Gen Con also exists as a nexus of different types of fandom. Anime, comics, and film characters are heavily represented in cosplay. Star Wars: Legion, a miniatures game, was very popular on the playing floor. Cryptozoic debuted and sold their DC Rebirth deck-building card game. Media tie-ins abounded.

However, perhaps nothing made as big a splash at the show as the announcement and demos for Marvel: Crisis Protocol, a new Marvel-based miniatures game from Atomic Mass Games. The game combines the hobby aspects of miniatures gaming (like painting the figures yourself) with a comprehensive game involving a wide range of familiar Marvel characters and terrain pieces.

Figures resembling Marvel Comics heroes in a glass display case.
Game pieces for Atomic Mass Games’ Marvel Crisis Protocol, displayed during Gen Con 2019. (Photo by Troy Brownfield.)

As a whole, Gen Con exceeds its stated mission of being the best weekend in gaming. As Lybarger says, “[Gen Con is] greater than the sum of its parts. A trade show, by itself, would be okay. A game auction, by itself, would be fun. Hours of gaming, by itself, would be a blast. Add it all together, throw in seeing friends from far away . . .  it’s bigger on the inside.”

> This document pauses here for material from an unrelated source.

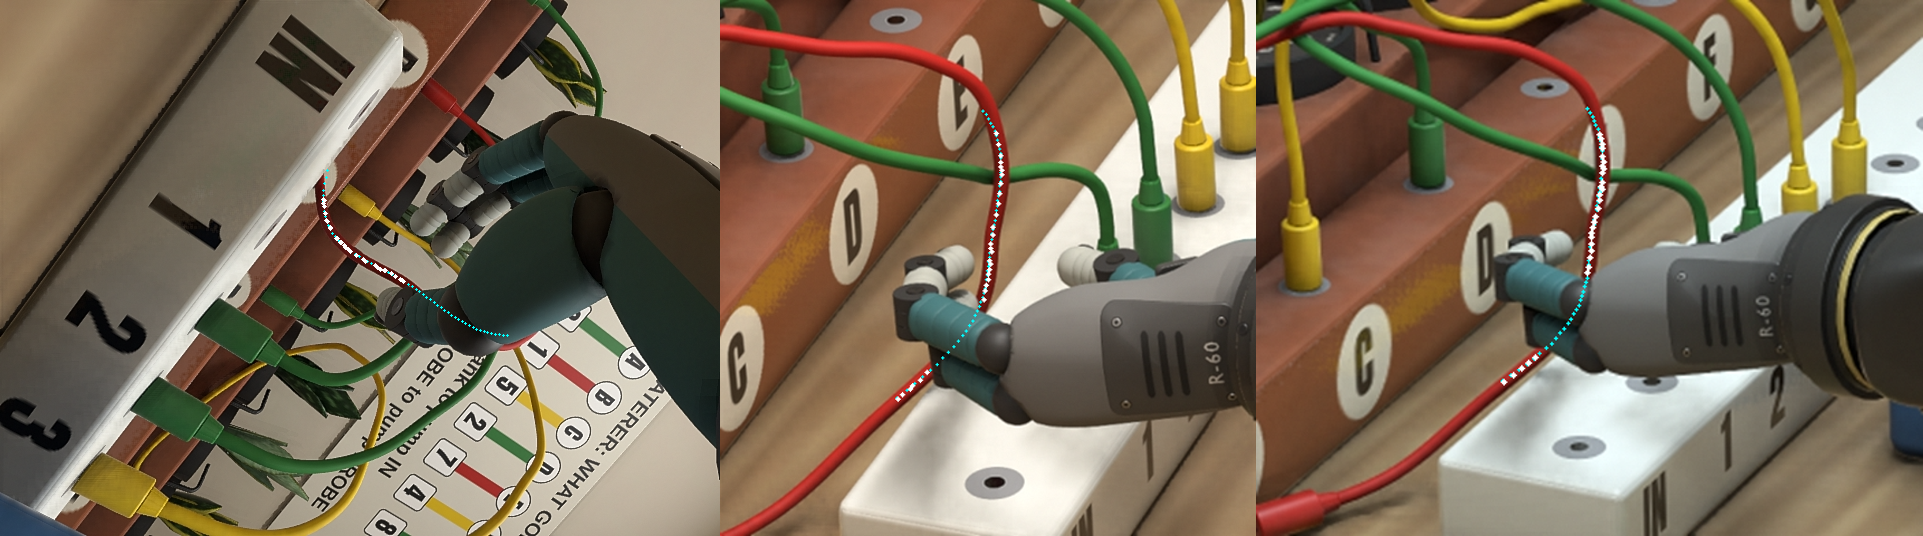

And maybe that’s the most important thing. Over Gen Con weekend, Indianapolis was deep in throes of road construction that had been delayed by a rainy midsummer. As the fans descended on the town, important highways that led into downtown were closed, as was a vital street in the center of the city. It was inconvenient on a number of levels. And almost no one was complaining about it.

Fantasy artist Larry Elmore signing autographs on copies of his illustrations.
Dragonlance artist Larry Elmore signs illustrations for fans during Gen Con 2019. (Photo by Troy Brownfield.)

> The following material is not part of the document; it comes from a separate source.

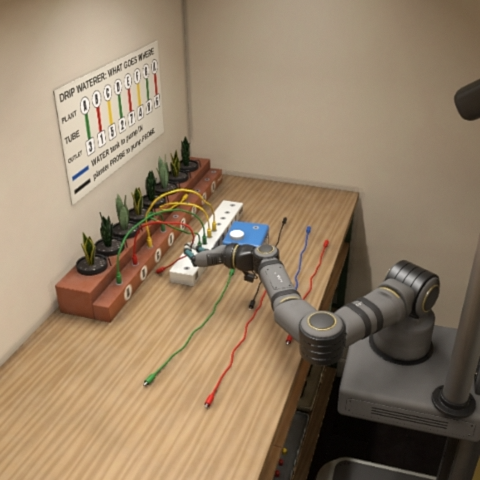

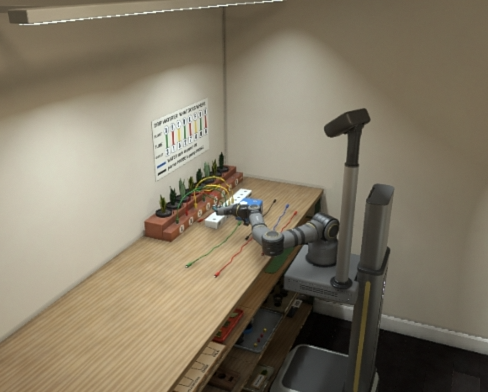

That’s because the idea and the essence of Gen Con is, simply, fun. How many things in our culture, at this precarious moment, can we say are just . . . fun? The list is, unfortunately, small. For 70,000 people to gather in one place and have a great time for four days isn’t just encouraging; it’s borderline miraculous. Maybe the lesson of Gen Con is that if more people just got together to do what they LOVE, instead of what they’re expected to do or obligated to do or made to do, then more people would have a better time. There’s no judgment at Gen Con. People get to be who they are, dress how they want, and play the games they like. Some people may dismiss that as childlike. That’s fine. We could use a little more childlike. American society lost its supposed innocence a long, long time ago. If we can get back a little bit of that spark of imagination, a little bit of that pure fun, even for just a little while, there’s never a way that can be a bad thing. In fact, that might mean that we’ve all won the game.